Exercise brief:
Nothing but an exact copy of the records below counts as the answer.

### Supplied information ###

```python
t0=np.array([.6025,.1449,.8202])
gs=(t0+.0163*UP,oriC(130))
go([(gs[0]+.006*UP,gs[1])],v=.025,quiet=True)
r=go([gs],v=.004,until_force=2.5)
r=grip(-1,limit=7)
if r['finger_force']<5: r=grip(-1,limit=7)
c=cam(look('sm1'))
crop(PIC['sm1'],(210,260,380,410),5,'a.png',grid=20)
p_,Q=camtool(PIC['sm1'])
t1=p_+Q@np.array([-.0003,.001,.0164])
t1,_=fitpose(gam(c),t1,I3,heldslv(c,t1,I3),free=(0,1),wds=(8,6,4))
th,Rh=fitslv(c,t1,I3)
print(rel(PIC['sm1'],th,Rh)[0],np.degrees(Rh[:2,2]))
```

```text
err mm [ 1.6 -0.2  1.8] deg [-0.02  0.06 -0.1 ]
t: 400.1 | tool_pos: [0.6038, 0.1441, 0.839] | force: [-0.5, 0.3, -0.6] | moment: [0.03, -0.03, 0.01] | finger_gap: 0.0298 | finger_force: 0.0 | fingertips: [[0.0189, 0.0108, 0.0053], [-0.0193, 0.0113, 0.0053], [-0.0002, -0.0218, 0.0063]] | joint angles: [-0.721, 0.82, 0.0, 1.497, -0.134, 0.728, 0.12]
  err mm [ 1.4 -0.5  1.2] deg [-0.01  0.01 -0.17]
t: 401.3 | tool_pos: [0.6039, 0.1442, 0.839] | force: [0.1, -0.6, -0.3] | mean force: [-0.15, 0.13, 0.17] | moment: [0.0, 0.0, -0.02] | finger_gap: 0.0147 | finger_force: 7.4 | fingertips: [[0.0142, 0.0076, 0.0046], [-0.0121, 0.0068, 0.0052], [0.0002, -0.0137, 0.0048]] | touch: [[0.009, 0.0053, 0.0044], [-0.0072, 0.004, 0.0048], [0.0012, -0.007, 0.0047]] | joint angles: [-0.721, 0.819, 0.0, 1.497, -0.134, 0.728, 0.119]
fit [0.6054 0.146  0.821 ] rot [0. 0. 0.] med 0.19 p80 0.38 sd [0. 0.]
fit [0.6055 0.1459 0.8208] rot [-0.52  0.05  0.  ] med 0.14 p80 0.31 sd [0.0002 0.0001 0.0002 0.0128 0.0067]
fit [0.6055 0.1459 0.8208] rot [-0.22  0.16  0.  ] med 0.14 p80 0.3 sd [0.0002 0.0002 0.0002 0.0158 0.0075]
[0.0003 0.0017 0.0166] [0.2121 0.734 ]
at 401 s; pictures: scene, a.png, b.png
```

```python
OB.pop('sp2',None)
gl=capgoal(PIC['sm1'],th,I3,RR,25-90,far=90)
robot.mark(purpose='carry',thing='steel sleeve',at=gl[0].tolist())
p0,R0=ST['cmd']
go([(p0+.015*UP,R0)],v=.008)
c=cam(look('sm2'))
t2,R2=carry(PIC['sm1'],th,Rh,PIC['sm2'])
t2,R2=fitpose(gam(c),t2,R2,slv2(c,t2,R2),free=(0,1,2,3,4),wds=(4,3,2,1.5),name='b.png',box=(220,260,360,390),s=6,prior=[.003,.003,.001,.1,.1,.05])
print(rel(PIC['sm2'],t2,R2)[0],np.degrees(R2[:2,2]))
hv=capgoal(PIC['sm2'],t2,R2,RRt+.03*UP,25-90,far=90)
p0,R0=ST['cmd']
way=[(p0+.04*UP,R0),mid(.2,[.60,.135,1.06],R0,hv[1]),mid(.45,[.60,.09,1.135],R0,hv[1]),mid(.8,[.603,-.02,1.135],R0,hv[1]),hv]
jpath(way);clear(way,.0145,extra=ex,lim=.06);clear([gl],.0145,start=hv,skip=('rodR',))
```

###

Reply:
```python
t0=np.array([.6025,.1449,.8202])
gs=(t0+.0163*UP,oriC(130))
go([(gs[0]+.006*UP,gs[1])],v=.025,quiet=True)
r=go([gs],v=.004,until_force=2.5)
r=grip(-1,limit=7)
if r['finger_force']<5: r=grip(-1,limit=7)
c=cam(look('sm1'))
crop(PIC['sm1'],(210,260,380,410),5,'a.png',grid=20)
p_,Q=camtool(PIC['sm1'])
t1=p_+Q@np.array([-.0003,.001,.0164])
t1,_=fitpose(gam(c),t1,I3,heldslv(c,t1,I3),free=(0,1),wds=(8,6,4))
th,Rh=fitslv(c,t1,I3)
print(rel(PIC['sm1'],th,Rh)[0],np.degrees(Rh[:2,2]))
```

```text
err mm [ 1.6 -0.2  1.8] deg [-0.02  0.06 -0.1 ]
t: 400.1 | tool_pos: [0.6038, 0.1441, 0.839] | force: [-0.5, 0.3, -0.6] | moment: [0.03, -0.03, 0.01] | finger_gap: 0.0298 | finger_force: 0.0 | fingertips: [[0.0189, 0.0108, 0.0053], [-0.0193, 0.0113, 0.0053], [-0.0002, -0.0218, 0.0063]] | joint angles: [-0.721, 0.82, 0.0, 1.497, -0.134, 0.728, 0.12]
  err mm [ 1.4 -0.5  1.2] deg [-0.01  0.01 -0.17]
t: 401.3 | tool_pos: [0.6039, 0.1442, 0.839] | force: [0.1, -0.6, -0.3] | mean force: [-0.15, 0.13, 0.17] | moment: [0.0, 0.0, -0.02] | finger_gap: 0.0147 | finger_force: 7.4 | fingertips: [[0.0142, 0.0076, 0.0046], [-0.0121, 0.0068, 0.0052], [0.0002, -0.0137, 0.0048]] | touch: [[0.009, 0.0053, 0.0044], [-0.0072, 0.004, 0.0048], [0.0012, -0.007, 0.0047]] | joint angles: [-0.721, 0.819, 0.0, 1.497, -0.134, 0.728, 0.119]
fit [0.6054 0.146  0.821 ] rot [0. 0. 0.] med 0.19 p80 0.38 sd [0. 0.]
fit [0.6055 0.1459 0.8208] rot [-0.52  0.05  0.  ] med 0.14 p80 0.31 sd [0.0002 0.0001 0.0002 0.0128 0.0067]
fit [0.6055 0.1459 0.8208] rot [-0.22  0.16  0.  ] med 0.14 p80 0.3 sd [0.0002 0.0002 0.0002 0.0158 0.0075]
[0.0003 0.0017 0.0166] [0.2121 0.734 ]
at 401 s; pictures: scene, a.png, b.png
```

```python
OB.pop('sp2',None)
gl=capgoal(PIC['sm1'],th,I3,RR,25-90,far=90)
robot.mark(purpose='carry',thing='steel sleeve',at=gl[0].tolist())
p0,R0=ST['cmd']
go([(p0+.015*UP,R0)],v=.008)
c=cam(look('sm2'))
t2,R2=carry(PIC['sm1'],th,Rh,PIC['sm2'])
t2,R2=fitpose(gam(c),t2,R2,slv2(c,t2,R2),free=(0,1,2,3,4),wds=(4,3,2,1.5),name='b.png',box=(220,260,360,390),s=6,prior=[.003,.003,.001,.1,.1,.05])
print(rel(PIC['sm2'],t2,R2)[0],np.degrees(R2[:2,2]))
hv=capgoal(PIC['sm2'],t2,R2,RRt+.03*UP,25-90,far=90)
p0,R0=ST['cmd']
way=[(p0+.04*UP,R0),mid(.2,[.60,.135,1.06],R0,hv[1]),mid(.45,[.60,.09,1.135],R0,hv[1]),mid(.8,[.603,-.02,1.135],R0,hv[1]),hv]
jpath(way);clear(way,.0145,extra=ex,lim=.06);clear([gl],.0145,start=hv,skip=('rodR',))
```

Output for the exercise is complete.